Religious leaders are hailing Senegal’s presidential run-off election as a good example for democracy in Africa.
After a peaceful vote on March 25, President Abdoulaye Wade conceded defeat to opposition candidate Macky Sall, setting off wild celebrations across the country. It had widely been feared that Wade, who is 85 and has been president for 12 years, would cling to power. Wade had previously changed the constitution to run for a third term.
“What he (Wade) has done is rare and extraordinary and deserves public affirmation given the fact that the majority of African leaders continue the unsupportable habit of disregarding constitutional order,” said the Rev. Ishmael Noko, the President of the Interfaith Action for Peace in Africa (IAFPA) in a statement received by ENInews on March 28.
Senegal, located on the Atlantic coast, has generally been stable in a region often beset by military coups, election-related violence and long-serving heads of state. The official results on March 27 showed Sall, 50 years old and a former prime minister, won 66 per cent of the vote against 34 per cent for Wade. Sall will assume office on April 3.
“I would like to encourage that he (Sall) prevails as president for all Senegalese irrespective of their political persuasion,” said Noko, a former general secretary of the Lutheran World Federation.
Senegal had gone into the run-off after a general election on Feb. 25 failed to produce a clear winner. The election council had approved 15 candidates for the polls whose campaigns had been marred by violent clashes between supporters of Wade and those of the opposition. The violence had prompted faith leaders' to respond in the form of advocacy for peace and prayers.
Ahead of the vote, the Roman Catholic Church through the Justice and Peace Commission had appealed for peace. The Commission had reached out to citizens through social networks, personal contacts and door-to-door visits to encourage citizens to request a ballot without violence or fraud, according to news reports.

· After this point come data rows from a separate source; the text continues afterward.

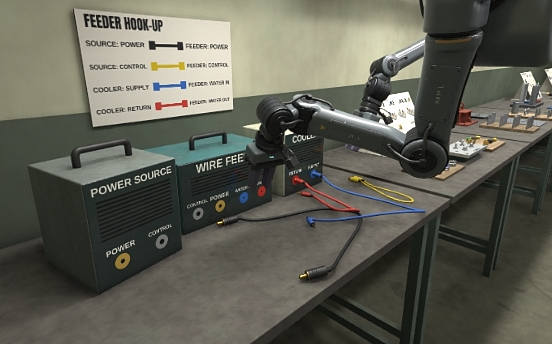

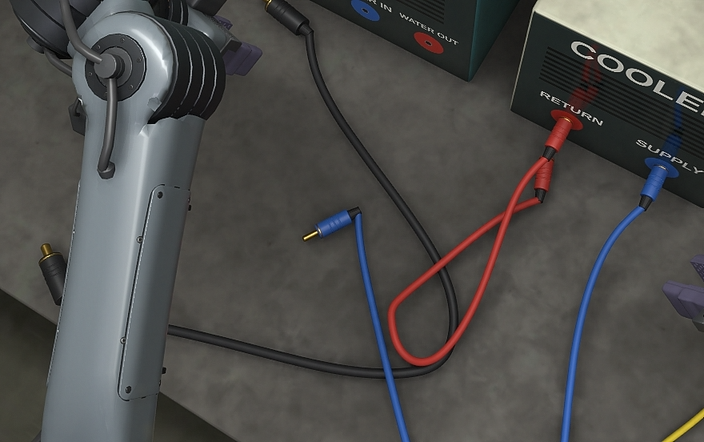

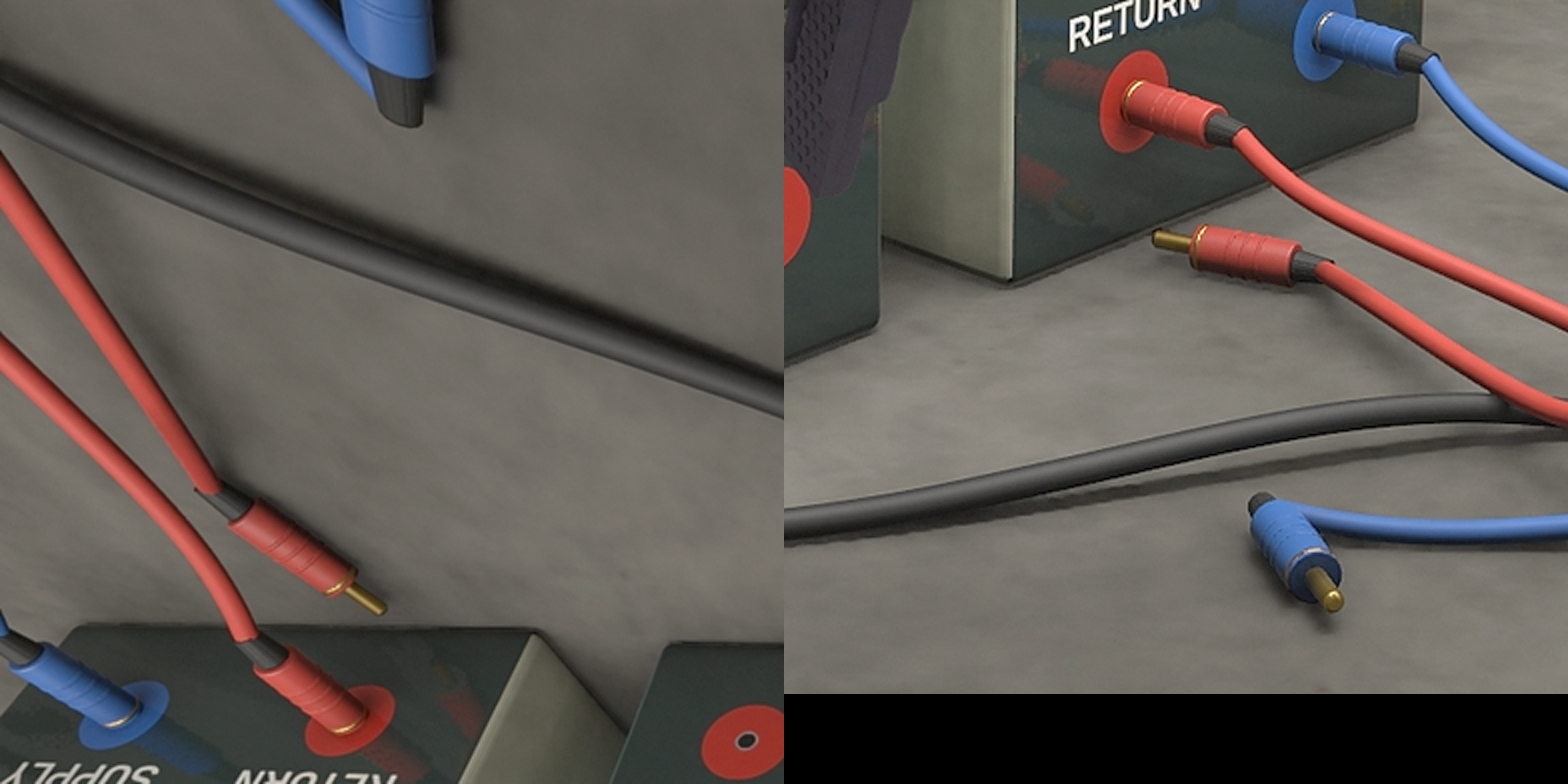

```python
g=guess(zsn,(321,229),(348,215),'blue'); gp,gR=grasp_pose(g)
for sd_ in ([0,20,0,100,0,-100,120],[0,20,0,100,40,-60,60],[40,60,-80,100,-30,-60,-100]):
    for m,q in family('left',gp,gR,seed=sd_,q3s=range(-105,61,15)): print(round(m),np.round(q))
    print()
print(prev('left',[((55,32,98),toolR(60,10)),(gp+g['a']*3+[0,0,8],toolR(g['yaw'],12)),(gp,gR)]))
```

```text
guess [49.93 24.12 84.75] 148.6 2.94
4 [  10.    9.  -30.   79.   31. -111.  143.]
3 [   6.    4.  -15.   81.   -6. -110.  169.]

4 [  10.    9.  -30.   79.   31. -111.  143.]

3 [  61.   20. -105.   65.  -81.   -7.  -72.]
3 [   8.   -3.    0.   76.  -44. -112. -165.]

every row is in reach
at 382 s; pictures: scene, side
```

“I join in commending the religious leaders for their courageous stand and public statements calling on all political formations to embrace peace and refrain from using violence,” said Noko, reminding the faith leaders that they were not in the business of regime change or regime coronation.
In the capital of Dakar, Sheikh Saliou Mbacke, IFAPA coordinator, said religious leaders acknowledge that citizens are desperate for change and are hoping the new leader will improve living conditions.
“The general cost of commodities is very high. There were also perceptions that despite the difficulties people are having, some ministers and other officials in the outgoing regime were using public money for themselves,” said Saliou in an interview with ENInews.
According to Saliou, the increased campaign for the change was driven fear that a “monarchical devolution of political power” was being created. “Many thought he (Wade) was maneuvering to hand power to his son after winning the elections,” he said.
The Fides Catholic news agency also noted that the Senegal results were a good sign for Africa, especially after violence in Cote d’Ivoire and a military takeover in Mali.